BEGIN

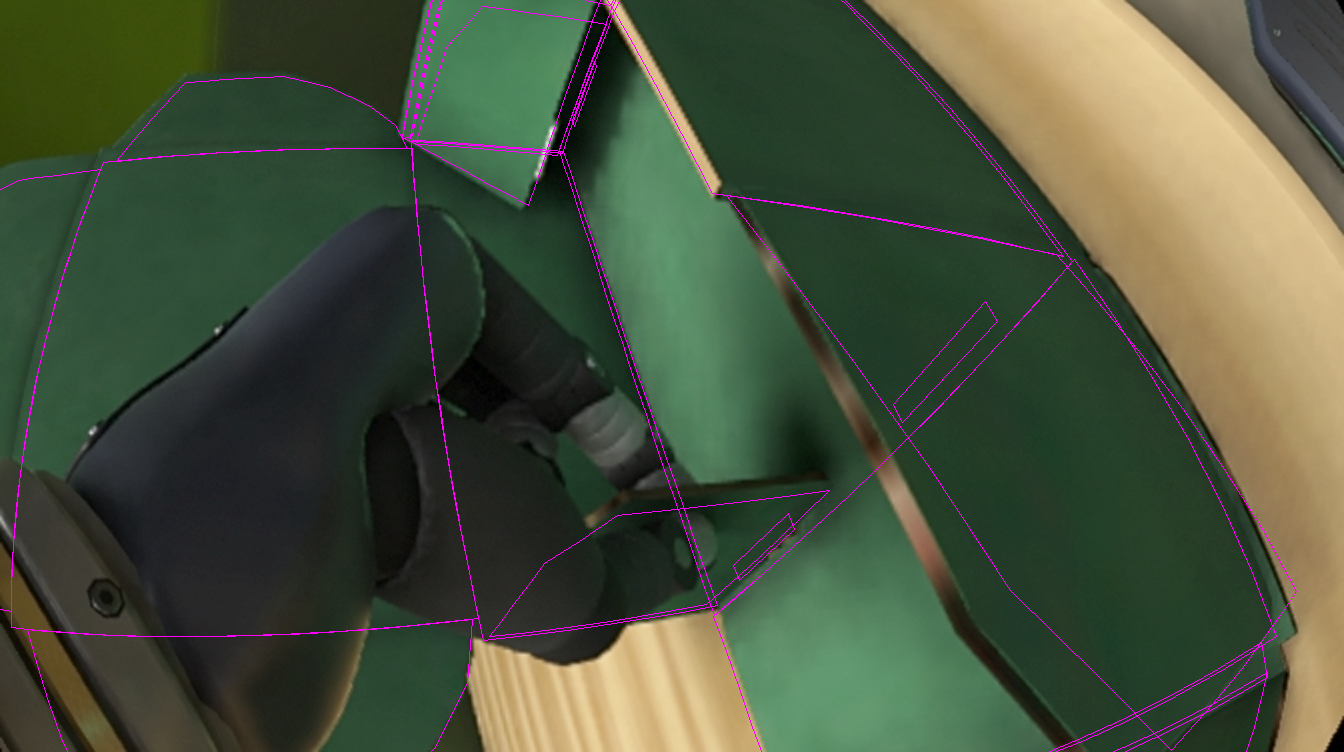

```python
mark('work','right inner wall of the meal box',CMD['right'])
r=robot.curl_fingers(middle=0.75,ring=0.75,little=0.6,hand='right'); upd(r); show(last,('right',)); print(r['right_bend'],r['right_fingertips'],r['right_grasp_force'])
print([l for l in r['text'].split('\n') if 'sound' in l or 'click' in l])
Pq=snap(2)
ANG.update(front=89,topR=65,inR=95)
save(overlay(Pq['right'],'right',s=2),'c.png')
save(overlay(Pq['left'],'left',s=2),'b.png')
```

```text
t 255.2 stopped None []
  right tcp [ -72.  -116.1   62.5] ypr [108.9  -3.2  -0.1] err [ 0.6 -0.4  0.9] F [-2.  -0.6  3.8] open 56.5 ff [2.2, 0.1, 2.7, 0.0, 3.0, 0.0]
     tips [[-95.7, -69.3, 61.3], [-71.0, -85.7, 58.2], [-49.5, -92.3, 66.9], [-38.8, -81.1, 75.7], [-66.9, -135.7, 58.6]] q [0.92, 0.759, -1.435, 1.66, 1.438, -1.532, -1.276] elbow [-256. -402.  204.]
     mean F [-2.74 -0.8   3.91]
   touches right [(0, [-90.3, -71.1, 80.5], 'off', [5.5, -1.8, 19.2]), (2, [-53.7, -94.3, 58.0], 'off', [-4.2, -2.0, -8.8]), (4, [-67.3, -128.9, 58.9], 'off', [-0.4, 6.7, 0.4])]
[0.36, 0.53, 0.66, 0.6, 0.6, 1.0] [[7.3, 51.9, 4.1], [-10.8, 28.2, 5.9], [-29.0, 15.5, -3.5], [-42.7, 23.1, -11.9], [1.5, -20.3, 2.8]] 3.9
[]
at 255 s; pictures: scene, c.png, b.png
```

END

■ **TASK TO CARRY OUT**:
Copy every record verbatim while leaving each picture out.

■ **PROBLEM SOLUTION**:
```python
mark('work','right inner wall of the meal box',CMD['right'])
r=robot.curl_fingers(middle=0.75,ring=0.75,little=0.6,hand='right'); upd(r); show(last,('right',)); print(r['right_bend'],r['right_fingertips'],r['right_grasp_force'])
print([l for l in r['text'].split('\n') if 'sound' in l or 'click' in l])
Pq=snap(2)
ANG.update(front=89,topR=65,inR=95)
save(overlay(Pq['right'],'right',s=2),'c.png')
save(overlay(Pq['left'],'left',s=2),'b.png')
```

```text
t 255.2 stopped None []
  right tcp [ -72.  -116.1   62.5] ypr [108.9  -3.2  -0.1] err [ 0.6 -0.4  0.9] F [-2.  -0.6  3.8] open 56.5 ff [2.2, 0.1, 2.7, 0.0, 3.0, 0.0]
     tips [[-95.7, -69.3, 61.3], [-71.0, -85.7, 58.2], [-49.5, -92.3, 66.9], [-38.8, -81.1, 75.7], [-66.9, -135.7, 58.6]] q [0.92, 0.759, -1.435, 1.66, 1.438, -1.532, -1.276] elbow [-256. -402.  204.]
     mean F [-2.74 -0.8   3.91]
   touches right [(0, [-90.3, -71.1, 80.5], 'off', [5.5, -1.8, 19.2]), (2, [-53.7, -94.3, 58.0], 'off', [-4.2, -2.0, -8.8]), (4, [-67.3, -128.9, 58.9], 'off', [-0.4, 6.7, 0.4])]
[0.36, 0.53, 0.66, 0.6, 0.6, 1.0] [[7.3, 51.9, 4.1], [-10.8, 28.2, 5.9], [-29.0, 15.5, -3.5], [-42.7, 23.1, -11.9], [1.5, -20.3, 2.8]] 3.9
[]
at 255 s; pictures: scene, c.png, b.png
```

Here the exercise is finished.